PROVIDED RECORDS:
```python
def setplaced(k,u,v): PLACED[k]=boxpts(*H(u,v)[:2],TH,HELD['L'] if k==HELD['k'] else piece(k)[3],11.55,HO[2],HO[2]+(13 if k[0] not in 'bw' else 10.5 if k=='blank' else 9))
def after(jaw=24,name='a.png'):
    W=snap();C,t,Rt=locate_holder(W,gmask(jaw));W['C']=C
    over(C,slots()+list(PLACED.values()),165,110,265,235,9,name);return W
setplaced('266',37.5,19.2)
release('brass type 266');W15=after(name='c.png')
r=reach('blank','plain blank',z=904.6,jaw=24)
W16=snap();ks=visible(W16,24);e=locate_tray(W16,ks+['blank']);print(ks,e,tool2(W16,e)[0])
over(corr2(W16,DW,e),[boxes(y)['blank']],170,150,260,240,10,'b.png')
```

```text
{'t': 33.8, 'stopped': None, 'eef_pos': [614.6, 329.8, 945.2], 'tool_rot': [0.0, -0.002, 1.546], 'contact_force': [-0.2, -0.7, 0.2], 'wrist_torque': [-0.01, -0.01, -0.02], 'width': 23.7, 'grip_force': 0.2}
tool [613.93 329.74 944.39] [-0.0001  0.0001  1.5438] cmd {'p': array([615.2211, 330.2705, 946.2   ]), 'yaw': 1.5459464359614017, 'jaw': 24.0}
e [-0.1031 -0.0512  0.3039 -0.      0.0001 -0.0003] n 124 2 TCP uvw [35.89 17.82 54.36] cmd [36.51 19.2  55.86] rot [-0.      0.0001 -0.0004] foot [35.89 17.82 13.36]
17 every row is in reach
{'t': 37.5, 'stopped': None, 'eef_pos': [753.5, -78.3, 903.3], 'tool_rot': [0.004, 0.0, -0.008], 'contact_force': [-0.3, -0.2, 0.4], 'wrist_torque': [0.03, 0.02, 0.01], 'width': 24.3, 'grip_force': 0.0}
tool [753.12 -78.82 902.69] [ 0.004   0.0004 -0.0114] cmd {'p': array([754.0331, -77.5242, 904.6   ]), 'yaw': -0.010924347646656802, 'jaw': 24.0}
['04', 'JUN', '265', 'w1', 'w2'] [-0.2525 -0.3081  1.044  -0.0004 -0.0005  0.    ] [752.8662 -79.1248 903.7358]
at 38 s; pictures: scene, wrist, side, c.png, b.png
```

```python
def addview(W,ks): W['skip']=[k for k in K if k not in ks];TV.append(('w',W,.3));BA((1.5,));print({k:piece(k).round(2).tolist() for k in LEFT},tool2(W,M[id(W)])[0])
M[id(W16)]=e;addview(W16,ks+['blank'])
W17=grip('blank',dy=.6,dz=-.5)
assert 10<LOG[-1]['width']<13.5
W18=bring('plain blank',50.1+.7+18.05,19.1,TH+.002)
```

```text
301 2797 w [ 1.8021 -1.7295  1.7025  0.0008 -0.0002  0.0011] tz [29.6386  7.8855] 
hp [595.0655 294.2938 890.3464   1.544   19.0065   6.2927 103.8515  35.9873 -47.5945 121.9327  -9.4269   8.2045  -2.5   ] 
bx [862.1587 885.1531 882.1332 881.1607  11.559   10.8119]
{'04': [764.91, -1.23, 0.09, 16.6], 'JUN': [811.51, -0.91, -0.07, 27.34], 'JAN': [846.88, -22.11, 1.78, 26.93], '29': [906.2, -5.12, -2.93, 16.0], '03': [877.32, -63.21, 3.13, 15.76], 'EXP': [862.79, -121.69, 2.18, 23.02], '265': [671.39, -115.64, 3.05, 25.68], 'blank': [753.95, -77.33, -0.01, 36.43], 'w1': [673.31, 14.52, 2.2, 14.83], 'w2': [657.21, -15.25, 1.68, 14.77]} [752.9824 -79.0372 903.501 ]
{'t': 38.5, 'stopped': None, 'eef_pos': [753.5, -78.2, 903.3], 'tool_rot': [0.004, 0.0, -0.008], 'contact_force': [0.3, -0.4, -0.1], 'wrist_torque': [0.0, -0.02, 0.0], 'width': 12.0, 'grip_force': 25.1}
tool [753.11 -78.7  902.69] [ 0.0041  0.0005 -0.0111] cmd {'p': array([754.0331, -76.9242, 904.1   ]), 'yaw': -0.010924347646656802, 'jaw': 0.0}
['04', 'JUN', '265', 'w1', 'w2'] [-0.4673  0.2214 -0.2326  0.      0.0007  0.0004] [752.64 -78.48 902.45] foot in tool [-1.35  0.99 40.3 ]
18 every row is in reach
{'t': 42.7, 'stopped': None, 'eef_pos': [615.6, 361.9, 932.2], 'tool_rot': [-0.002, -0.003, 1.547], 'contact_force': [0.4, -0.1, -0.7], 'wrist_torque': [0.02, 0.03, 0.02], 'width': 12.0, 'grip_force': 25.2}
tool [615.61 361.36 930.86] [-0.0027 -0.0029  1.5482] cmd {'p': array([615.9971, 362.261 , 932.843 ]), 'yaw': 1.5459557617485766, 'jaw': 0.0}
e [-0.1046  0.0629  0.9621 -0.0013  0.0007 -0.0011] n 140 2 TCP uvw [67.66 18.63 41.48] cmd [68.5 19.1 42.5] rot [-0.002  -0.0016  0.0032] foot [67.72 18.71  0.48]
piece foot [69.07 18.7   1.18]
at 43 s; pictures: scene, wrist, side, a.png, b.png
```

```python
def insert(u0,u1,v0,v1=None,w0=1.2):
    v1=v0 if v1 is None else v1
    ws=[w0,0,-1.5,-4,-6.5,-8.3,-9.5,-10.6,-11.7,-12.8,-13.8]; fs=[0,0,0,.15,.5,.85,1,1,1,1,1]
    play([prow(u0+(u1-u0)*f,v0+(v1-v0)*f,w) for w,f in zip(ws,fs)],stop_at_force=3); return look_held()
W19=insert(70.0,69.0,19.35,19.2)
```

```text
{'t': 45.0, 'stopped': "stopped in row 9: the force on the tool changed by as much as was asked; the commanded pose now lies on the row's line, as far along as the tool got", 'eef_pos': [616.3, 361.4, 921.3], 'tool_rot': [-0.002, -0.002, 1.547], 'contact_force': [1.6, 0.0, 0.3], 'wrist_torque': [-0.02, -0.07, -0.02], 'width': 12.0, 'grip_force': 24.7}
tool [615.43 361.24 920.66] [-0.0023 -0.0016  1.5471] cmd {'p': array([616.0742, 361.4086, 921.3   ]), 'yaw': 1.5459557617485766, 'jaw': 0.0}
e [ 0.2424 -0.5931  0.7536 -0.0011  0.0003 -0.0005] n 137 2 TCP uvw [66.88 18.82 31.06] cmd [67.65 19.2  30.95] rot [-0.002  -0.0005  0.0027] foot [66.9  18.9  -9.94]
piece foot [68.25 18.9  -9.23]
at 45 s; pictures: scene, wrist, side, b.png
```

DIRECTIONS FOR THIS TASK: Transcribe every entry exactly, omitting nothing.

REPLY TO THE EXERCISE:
```python
def setplaced(k,u,v): PLACED[k]=boxpts(*H(u,v)[:2],TH,HELD['L'] if k==HELD['k'] else piece(k)[3],11.55,HO[2],HO[2]+(13 if k[0] not in 'bw' else 10.5 if k=='blank' else 9))
def after(jaw=24,name='a.png'):
    W=snap();C,t,Rt=locate_holder(W,gmask(jaw));W['C']=C
    over(C,slots()+list(PLACED.values()),165,110,265,235,9,name);return W
setplaced('266',37.5,19.2)
release('brass type 266');W15=after(name='c.png')
r=reach('blank','plain blank',z=904.6,jaw=24)
W16=snap();ks=visible(W16,24);e=locate_tray(W16,ks+['blank']);print(ks,e,tool2(W16,e)[0])
over(corr2(W16,DW,e),[boxes(y)['blank']],170,150,260,240,10,'b.png')
```

```text
{'t': 33.8, 'stopped': None, 'eef_pos': [614.6, 329.8, 945.2], 'tool_rot': [0.0, -0.002, 1.546], 'contact_force': [-0.2, -0.7, 0.2], 'wrist_torque': [-0.01, -0.01, -0.02], 'width': 23.7, 'grip_force': 0.2}
tool [613.93 329.74 944.39] [-0.0001  0.0001  1.5438] cmd {'p': array([615.2211, 330.2705, 946.2   ]), 'yaw': 1.5459464359614017, 'jaw': 24.0}
e [-0.1031 -0.0512  0.3039 -0.      0.0001 -0.0003] n 124 2 TCP uvw [35.89 17.82 54.36] cmd [36.51 19.2  55.86] rot [-0.      0.0001 -0.0004] foot [35.89 17.82 13.36]
17 every row is in reach
{'t': 37.5, 'stopped': None, 'eef_pos': [753.5, -78.3, 903.3], 'tool_rot': [0.004, 0.0, -0.008], 'contact_force': [-0.3, -0.2, 0.4], 'wrist_torque': [0.03, 0.02, 0.01], 'width': 24.3, 'grip_force': 0.0}
tool [753.12 -78.82 902.69] [ 0.004   0.0004 -0.0114] cmd {'p': array([754.0331, -77.5242, 904.6   ]), 'yaw': -0.010924347646656802, 'jaw': 24.0}
['04', 'JUN', '265', 'w1', 'w2'] [-0.2525 -0.3081  1.044  -0.0004 -0.0005  0.    ] [752.8662 -79.1248 903.7358]
at 38 s; pictures: scene, wrist, side, c.png, b.png
```

```python
def addview(W,ks): W['skip']=[k for k in K if k not in ks];TV.append(('w',W,.3));BA((1.5,));print({k:piece(k).round(2).tolist() for k in LEFT},tool2(W,M[id(W)])[0])
M[id(W16)]=e;addview(W16,ks+['blank'])
W17=grip('blank',dy=.6,dz=-.5)
assert 10<LOG[-1]['width']<13.5
W18=bring('plain blank',50.1+.7+18.05,19.1,TH+.002)
```

```text
301 2797 w [ 1.8021 -1.7295  1.7025  0.0008 -0.0002  0.0011] tz [29.6386  7.8855] 
hp [595.0655 294.2938 890.3464   1.544   19.0065   6.2927 103.8515  35.9873 -47.5945 121.9327  -9.4269   8.2045  -2.5   ] 
bx [862.1587 885.1531 882.1332 881.1607  11.559   10.8119]
{'04': [764.91, -1.23, 0.09, 16.6], 'JUN': [811.51, -0.91, -0.07, 27.34], 'JAN': [846.88, -22.11, 1.78, 26.93], '29': [906.2, -5.12, -2.93, 16.0], '03': [877.32, -63.21, 3.13, 15.76], 'EXP': [862.79, -121.69, 2.18, 23.02], '265': [671.39, -115.64, 3.05, 25.68], 'blank': [753.95, -77.33, -0.01, 36.43], 'w1': [673.31, 14.52, 2.2, 14.83], 'w2': [657.21, -15.25, 1.68, 14.77]} [752.9824 -79.0372 903.501 ]
{'t': 38.5, 'stopped': None, 'eef_pos': [753.5, -78.2, 903.3], 'tool_rot': [0.004, 0.0, -0.008], 'contact_force': [0.3, -0.4, -0.1], 'wrist_torque': [0.0, -0.02, 0.0], 'width': 12.0, 'grip_force': 25.1}
tool [753.11 -78.7  902.69] [ 0.0041  0.0005 -0.0111] cmd {'p': array([754.0331, -76.9242, 904.1   ]), 'yaw': -0.010924347646656802, 'jaw': 0.0}
['04', 'JUN', '265', 'w1', 'w2'] [-0.4673  0.2214 -0.2326  0.      0.0007  0.0004] [752.64 -78.48 902.45] foot in tool [-1.35  0.99 40.3 ]
18 every row is in reach
{'t': 42.7, 'stopped': None, 'eef_pos': [615.6, 361.9, 932.2], 'tool_rot': [-0.002, -0.003, 1.547], 'contact_force': [0.4, -0.1, -0.7], 'wrist_torque': [0.02, 0.03, 0.02], 'width': 12.0, 'grip_force': 25.2}
tool [615.61 361.36 930.86] [-0.0027 -0.0029  1.5482] cmd {'p': array([615.9971, 362.261 , 932.843 ]), 'yaw': 1.5459557617485766, 'jaw': 0.0}
e [-0.1046  0.0629  0.9621 -0.0013  0.0007 -0.0011] n 140 2 TCP uvw [67.66 18.63 41.48] cmd [68.5 19.1 42.5] rot [-0.002  -0.0016  0.0032] foot [67.72 18.71  0.48]
piece foot [69.07 18.7   1.18]
at 43 s; pictures: scene, wrist, side, a.png, b.png
```

```python
def insert(u0,u1,v0,v1=None,w0=1.2):
    v1=v0 if v1 is None else v1
    ws=[w0,0,-1.5,-4,-6.5,-8.3,-9.5,-10.6,-11.7,-12.8,-13.8]; fs=[0,0,0,.15,.5,.85,1,1,1,1,1]
    play([prow(u0+(u1-u0)*f,v0+(v1-v0)*f,w) for w,f in zip(ws,fs)],stop_at_force=3); return look_held()
W19=insert(70.0,69.0,19.35,19.2)
```

```text
{'t': 45.0, 'stopped': "stopped in row 9: the force on the tool changed by as much as was asked; the commanded pose now lies on the row's line, as far along as the tool got", 'eef_pos': [616.3, 361.4, 921.3], 'tool_rot': [-0.002, -0.002, 1.547], 'contact_force': [1.6, 0.0, 0.3], 'wrist_torque': [-0.02, -0.07, -0.02], 'width': 12.0, 'grip_force': 24.7}
tool [615.43 361.24 920.66] [-0.0023 -0.0016  1.5471] cmd {'p': array([616.0742, 361.4086, 921.3   ]), 'yaw': 1.5459557617485766, 'jaw': 0.0}
e [ 0.2424 -0.5931  0.7536 -0.0011  0.0003 -0.0005] n 137 2 TCP uvw [66.88 18.82 31.06] cmd [67.65 19.2  30.95] rot [-0.002  -0.0005  0.0027] foot [66.9  18.9  -9.94]
piece foot [68.25 18.9  -9.23]
at 45 s; pictures: scene, wrist, side, b.png
```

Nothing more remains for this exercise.